Rolitsky told the group that the safest way to burn tires is to design a plant from the bottom up with proper after burners. Burning tires in an older facility, such as the Cemex Fairborn plant, is the worst way to do it, he said.
“We need more people to be outraged to stop this,” Rolitsky said, going down a long list of toxic chemicals and heavy metals that result from the burning of tires. “Burning tires might be okay in a well designed, operated and maintained plant, but Cemex already has a bad record.”
Cement kilns, by their nature, do not provide enough oxygen to burn tires, as the process of making cement requires a low-oxygen burn, Rolitsky said. He also pointed out that Cemex will be burning whole tires, as opposed to tire-derived fuel or two-inch shreds of tire.
“The problem with burning whole tires is incomplete combustion. Tires don’t burn as cleanly as crumb rubber,” he said. “We bear all the risks and get none of the benefit. The state gets rid of tires.”
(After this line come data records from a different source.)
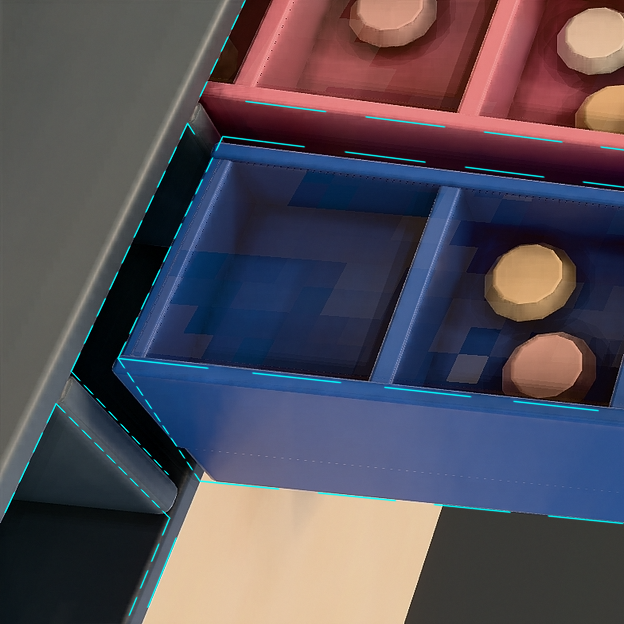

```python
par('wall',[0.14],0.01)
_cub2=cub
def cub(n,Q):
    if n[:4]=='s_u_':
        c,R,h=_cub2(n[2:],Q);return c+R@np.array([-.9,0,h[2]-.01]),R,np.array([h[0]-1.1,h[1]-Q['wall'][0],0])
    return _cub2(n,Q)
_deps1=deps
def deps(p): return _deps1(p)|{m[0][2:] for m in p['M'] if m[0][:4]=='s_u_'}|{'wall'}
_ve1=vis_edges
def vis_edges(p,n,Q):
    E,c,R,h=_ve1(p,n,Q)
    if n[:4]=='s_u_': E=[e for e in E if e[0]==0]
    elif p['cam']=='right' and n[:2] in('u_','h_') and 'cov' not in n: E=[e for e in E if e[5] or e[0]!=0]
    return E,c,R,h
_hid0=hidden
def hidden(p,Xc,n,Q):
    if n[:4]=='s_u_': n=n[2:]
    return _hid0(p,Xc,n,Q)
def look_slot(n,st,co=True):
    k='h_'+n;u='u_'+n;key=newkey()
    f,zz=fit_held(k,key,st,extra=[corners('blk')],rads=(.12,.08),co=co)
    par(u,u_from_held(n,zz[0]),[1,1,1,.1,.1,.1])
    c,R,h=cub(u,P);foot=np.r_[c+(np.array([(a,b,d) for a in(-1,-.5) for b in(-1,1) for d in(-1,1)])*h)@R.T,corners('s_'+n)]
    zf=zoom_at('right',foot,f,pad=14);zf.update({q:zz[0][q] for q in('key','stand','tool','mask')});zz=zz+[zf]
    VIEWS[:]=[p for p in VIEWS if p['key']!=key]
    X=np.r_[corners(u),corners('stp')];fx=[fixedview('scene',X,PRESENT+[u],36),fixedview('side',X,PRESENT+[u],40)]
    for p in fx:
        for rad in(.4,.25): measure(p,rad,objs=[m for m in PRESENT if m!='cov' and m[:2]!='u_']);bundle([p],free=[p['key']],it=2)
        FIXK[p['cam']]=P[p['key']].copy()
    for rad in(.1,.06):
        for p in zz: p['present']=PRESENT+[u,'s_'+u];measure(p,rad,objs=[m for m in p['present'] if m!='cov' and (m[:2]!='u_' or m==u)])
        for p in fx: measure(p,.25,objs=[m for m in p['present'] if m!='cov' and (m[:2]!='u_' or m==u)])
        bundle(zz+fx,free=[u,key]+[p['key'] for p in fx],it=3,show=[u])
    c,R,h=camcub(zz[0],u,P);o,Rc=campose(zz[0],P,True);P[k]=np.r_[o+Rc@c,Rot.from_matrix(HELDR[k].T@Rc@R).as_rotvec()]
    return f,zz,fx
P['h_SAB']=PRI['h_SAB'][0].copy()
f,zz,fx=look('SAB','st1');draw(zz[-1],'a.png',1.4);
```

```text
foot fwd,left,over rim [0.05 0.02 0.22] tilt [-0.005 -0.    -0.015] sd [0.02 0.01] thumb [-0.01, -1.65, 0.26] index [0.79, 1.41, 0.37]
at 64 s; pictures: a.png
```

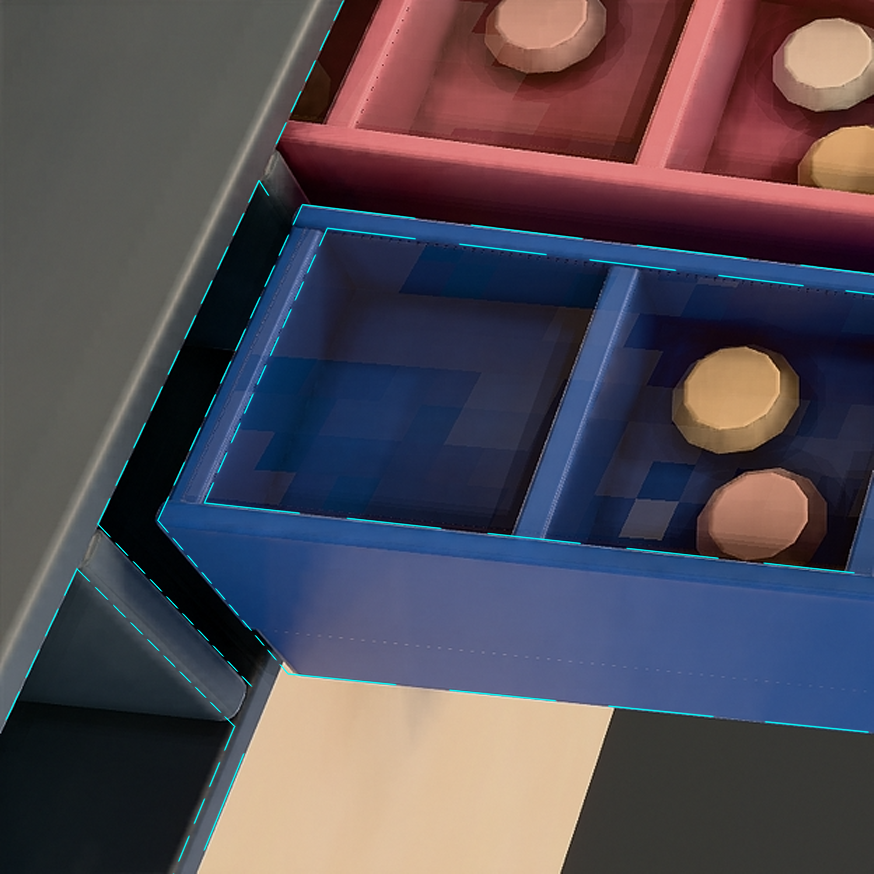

Rolitsky told the group he is tired of diagnosing cancer “at the tail end of this,” so he wants to do something at the front end.
Greene told the group that the community can get Cemex to agree to things. A negotiated agreement between OEPA and Cemex becomes part of the permit, she said.
According to Greene, one of the consequences of Cemex obtaining a permanent permit at this point is that the company would be grandfathered in, in spite of new legislation that might come down in the future.
“Currently, the EPA has no limitations on mercury emissions,” she said.
Clipboards were passed around the room for volunteers to sign up to help. T-shirts and yard signs were available for purchase, with the proceeds going to fund GEC’s efforts. Enthusiastic audience members talked about organizing protests similar to what had been done in the early nineties. No one seemed to want to leave after the presentation was over.
“Groups like ours are fighting this all over the world,” Falleur said.